I really have no inspiration for such a post as this. Life moves slowly and uneventfully when there's little to do but wake up and fall asleep to wake up and fall asleep and maybe for once dream. I've been watching people carefully for some time now, waiting for who knows what, but something is definitely captivating about them. Sometimes it seems it's just the way they move, lumbering or sliding or dancing, all hippy or swagger-like, sometimes the duck-footed are the most entertaining. Grace I think has lost it's true nature in most people's eyes as they wait for some innate extraordinary beauty to just exude from the everyday normal, but we can't all be cats in this way. As I said, no real inspiration. I sat by the window for somewhere near an hour the other day just to see the traffic and smell the freshcut grass. The birds seemed to enjoy my prescence tucked behind a screen hunched over and looking down while they could merely flit away. The people never seemed to pleased always waiting for a flash of color change from the monochrome world they stare straight ahead and obey. Never questioning a damn thing. It's tiring to watch such simple creatures, which of course led to me making the drastic decision to unlazy myself and move to the couch and curl up with the afghan. Of course when you have no job there's never anything interesting on television so I spent hours on end absorbing repeats of trading spaces and movies seen at least twice previously. If my brain weren't already so small I'd say that I caused significant damage to it, but how would I know as it is.

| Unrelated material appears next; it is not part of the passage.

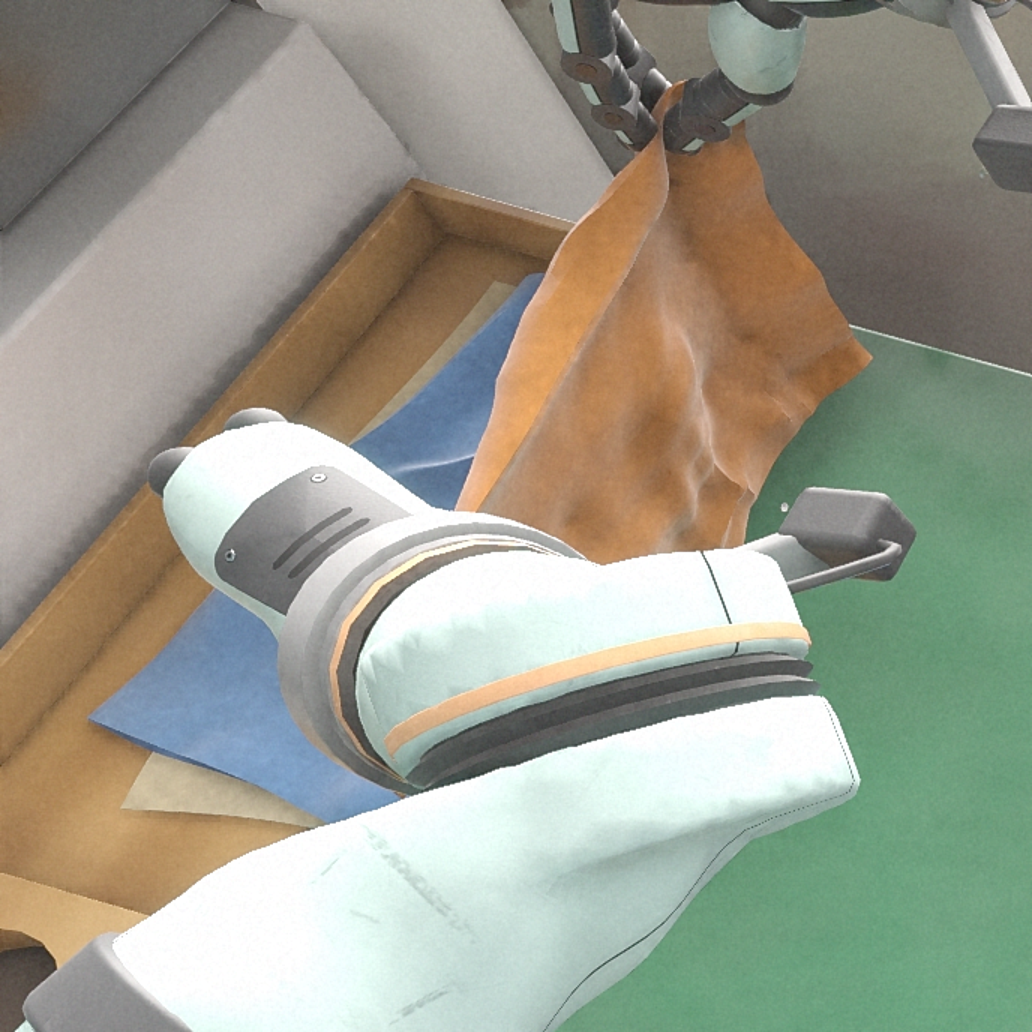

I did have a brief thought at one point the other day, it even seemed significant but then I lost it somewhere between the kitchen stove and the water bottle not to mention the stupid plastic brown mousey looking thing that I stepped on in the hall. So easily distracted am I. I sat with the cds out watching as they flipped past shiney and circular like a little feestival of lights, but I couldn't settle on one or two or three. Again a side effect of utter boredom is just this sense of indecision, that and the laziness sets in. Alas, If only their were more faucets constantly running...

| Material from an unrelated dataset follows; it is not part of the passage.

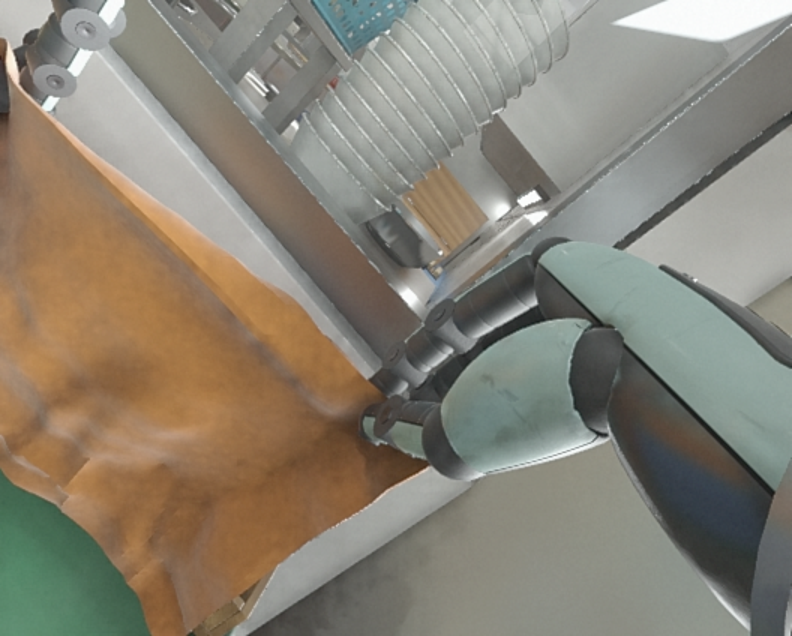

Who knows, when I woke up I decided against any movement from bed til at least mid afternoon, of course food ruined that. But perhaps I'll make up for it soon with a nap, just hop into the hammock and pass out for awhile with the tv on and the window open, I'll be all set. Maybe today the window will have something more to show than normal, or maybe I'll just venture outside. That is, if I can make it out the door and not get caught this time.